- Interactive map of Mariga
- Mariga Location in Nigeria
- Coordinates: 10°42′N 5°50′E﻿ / ﻿10.700°N 5.833°E
- Country: Nigeria
- State: Niger State
- Headquarter: Bangi

Government
- • Local Government Chairman and the Head of the Local Government Council: Hon. Abbas Adamu Kasuwan Garba

Area
- • Total: 5,552 km^{2} (2,144 sq mi)

Population (2006 census)
- • Total: 199,430
- • Density: 35.92/km^{2} (93.03/sq mi)
- Time zone: UTC+1 (WAT)
- 3-digit postal code prefix: 922
- ISO 3166 code: NG.NI.MR

= Mariga, Nigeria =

Mariga is a Local Government Area in Niger State, Nigeria. Its headquarters are in the town of Bangi in the north of the area. Other towns in the LGA are Igwama and Inkwai. Various endangered Kamuku languages are spoken in Mariga LGA.
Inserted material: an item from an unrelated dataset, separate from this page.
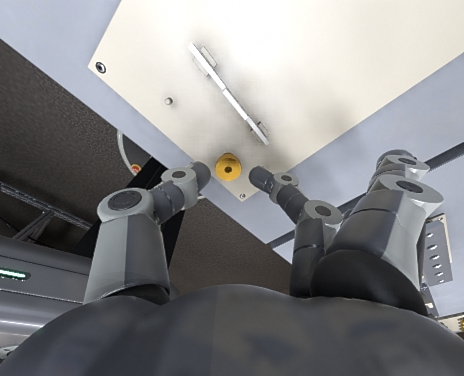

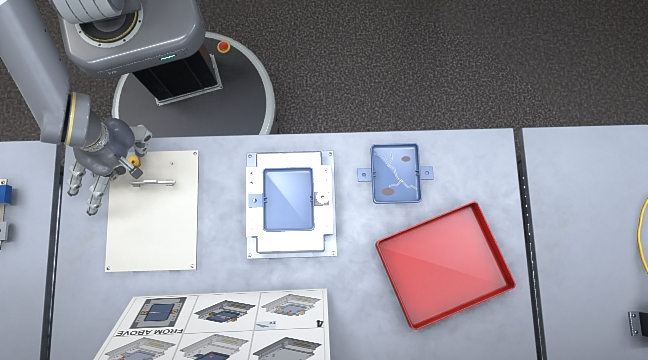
It has an area of 5,552 km^{2} and a population of 199,430 at the 2006 census. Mariga is the commercial nerve center of northern part of Niger State and is the second largest Local Government in the state.

Mariga's economy is primarily based on agriculture and trade. Agriculture mainly consists of maize, groundnuts and guinea corn production. Mariga is a market town for the surrounding area, and is home to traders specializing in the buying and selling of cattle, as well as major crop exporters.

==People==
The principal inhabitants of the city are the Kamuku people. The Hausa language is widely spoken in Mariga. Kambari languages are also spoken in the LGA. Mariga is a Hausa and Fulani dominated city that is largely Muslims. The majority of Mariga’s Muslims are Sunni. Christians and followers of other non-Muslim religions form a small part of the population.

== Climate ==
With an annual temperature of 32.13 °C, 2.67% higher than the national average for Nigeria, the district of Mariga in that country has a tropical wet and dry climate.

==Transportation==
Mariga is strategically located and owns its leading position as commercial hub in northern part of the state. Mariga is linked to many Local Government cities by road.

The postal code of the area is 922.

The LGA includes the Zugurma Game Reserve, a section of the Kainji National Park.